Three: Florida’s Bill Nelson has been in the U.S. Senate for three terms, and he might as well have been in the witness-protection program. Sure, he’s not exactly a whirling dervish of raw political charisma, and Florida has a lot of separate media markets and attracts a lot of transplants who might be less familiar with the state’s representatives, but a Mason-Dixon poll last month found that just 36 percent of likely voters recognized his name and felt favorable to him. Another 31 percent felt negative, 26 percent recognized his name but didn’t feel anything towards him, and 7 percent of likely voters didn’t recognize his name. That’s actually something of an improvement; last fall nearly half of Florida voters told a pollster that they didn’t know enough about him to have an opinion. Nelson’s not a goner, but Democrats will rightfully wonder how a three-term incumbent could enter a reelection bid in such weak shape.

Four: Few would predict Republicans to win a Senate race in New Jersey, but there are some sounds of rattles in the engine for incumbent Democrat Bob Menendez, who was indicted on corruption charges in a trial that ended with a hung jury. First, a Quinnipiac poll showed Menendez ahead of Republican Bob Hugin by six points; the same survey found 49 percent of respondents think Menendez was involved in “serious wrongdoing” and only 16 percent disagreed. Last week, the Democratic Senatorial Campaign Committee purchased $117,000 worth of ad time to defend Menendez and on Tuesday, the DSCC added another $340,000 in the New York market.

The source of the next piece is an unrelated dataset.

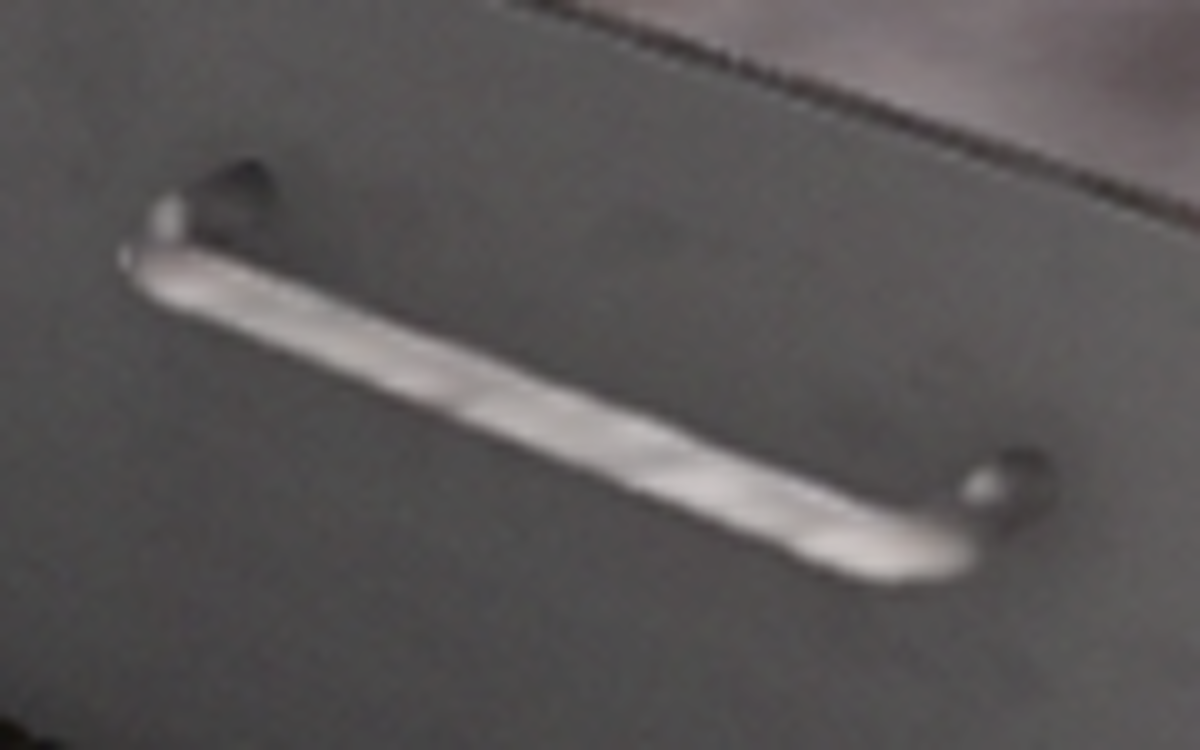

Five: Democrats are touting the fundraising totals of their challengers, and in many cases, they’re quite impressive by historical standards, suggesting their grassroots voters are fired up and opening their wallets. But the GOP fundraising, particularly by the larger party committees and, is also quite impressive. The Congressional Leadership Fund, the super PAC aligned with House Speaker Paul Ryan and House Majority Leader Kevin McCarthy, announced last month they had $71 million on hand; Ryan raised $51 million in the entire 2016 cycle. Put together all the Republican committees (the RNC, the NRSC, and the NRCC) and they’ve got $149 million on hand and about $1.5 million in debt; the combined Democratic committees have $141 million and $9.2 million in debt. When all is said and done, it is unlikely that one party will say that they lost in 2018 because they just couldn’t raise enough money.